Vielleicht aus diesem Grund wetten die meisten Parteien auf traditionelle Plattformen wie YouTube und Facebook. Oder fehlt es an Kreativität?

Videotestimonials sind ein neues Instrument der Wahlkampfstrategie. Die Parteien brauchen nicht einmal ein eigenes Konto. Stattdessen bewerben junge Unterstützer sie auf ihren eigenen Kanälen.

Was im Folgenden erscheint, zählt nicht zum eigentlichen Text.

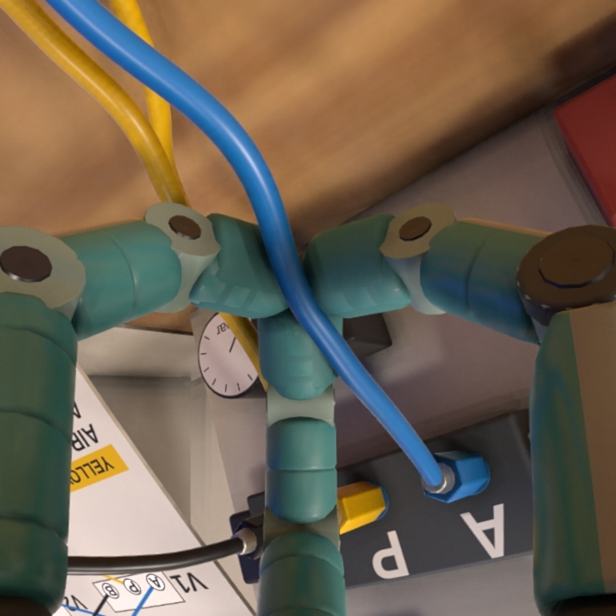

Und nicht nur die einflussreichen Persönlichkeiten des diesjährigen Wahlkampfes in Deutschland, auch jüngere Kandidaten und Kandidatinnen sind in ihrem Element, wenn es um Online-Wahlgewinne geht. Aber man muss sich sowohl an analoge als auch an virtuelle Welten erinnern, warnen Fuchs-Experten. Es gibt bestimmte Gruppen, die man am besten virtuell erreicht, andere muss man persönlich ansprechen.

Polarisierung im Internet

Alice Weidel, die Spitzenkandidatin der rechtsextremen AfD (Alternative für Deutschland), hat mehr als 23.000 Abonnenten auf YouTube. Die aus Los Verdes, Annalena Baerbock, ist knapp über 800 (Stand 13.09.2021). Warum ist die AfD so erfolgreich in den sozialen Medien und einer so großen Community? Diese Frage hat die Friedrich-Ebert-Stiftung 2019 in einer ebenfalls von Martin Fuchs mitverfassten Studie aufgeworfen.

Politikberater und Social-Media-Experte Martin Fuchs.

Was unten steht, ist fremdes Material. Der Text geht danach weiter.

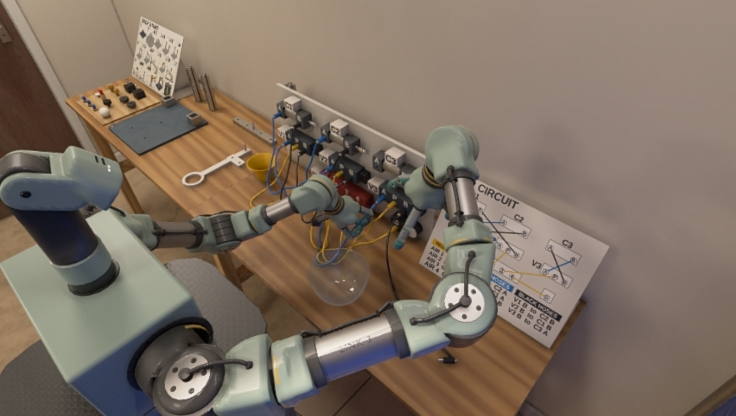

„Die AfD war Deutschlands erste digitale Partei. Als sie gegründet wurde, hatte sie noch keine wirkliche Infrastruktur (…) und Facebook stellte sie zur Verfügung. Das bedeutete, dass jeder, der in die Partei aufsteigen wollte, sich an Facebook wenden musste, und die Community wuchs relativ schnell.“ “, erklärt Fuchs.

Damit einher geht die thematische Ausrichtung rechtsextremer Parteien, die weitgehend polarisiert sind. „Die AfD hat eine klare Vorstellung davon, warum sie Politik macht und wohin sie will: zurück in die 1950er Jahre, also ein Rückschlag in der gesellschaftlichen Evolution“, wenn auch mit den Mitteln des Jahrzehnts, sagen Kenner.

Aber nicht nur der Inhalt zählt. Der Algorithmus bestimmt auch den Erfolg der Kampagne. Taste: Mikro-Targeting Mikrofokalisation.

Microtargeting: gezielte Botschaften

Im Gegensatz zur Wahlpropaganda auf Transparenten oder im Fernsehen, mit Mikro-Targeting Nur eine ausgewählte Gruppe von Empfängern erhält die Nachricht.

Während Plattformen wie TikTok oder Instagram diese Art von politischer Propaganda verbieten, bietet Facebook darüber hinaus Bedingungen, die Microtargeting förderlich sind. Sein Algorithmus kategorisiert Merkmale wie Alter, Geschlecht und Interessen der Nutzer, um Wahlpropaganda mit größtmöglicher Wirkung zu platzieren. Mittels einer solchen Strategie können Ressourcen gezielt auf ein Ziel gelenkt werden.

Ein Problem, das auftaucht, ist das, was im Internet als politische Propaganda wahrgenommen wird. Im Gegensatz dazu unterliegt die Wahlpropaganda klaren Regeln für Radio, Fernsehen und die Presse. Auch in Deutschland Mikro-Targeting, wenn auch nicht in der amerikanischen Dimension. Aber Martin Fuchs ist ein Experte, der glaubt, dass „es keinen großen Einfluss auf die Mobilisierung der Leute hat“. (Er/rml)

Adelmar Fabian

"Hipster-freundlicher Schriftsteller. TV-Enthusiast. Organisator. Generalunternehmer. Internet-Wegbereiter."

Schreibe einen Kommentar

Deine E-Mail-Adresse wird nicht veröffentlicht.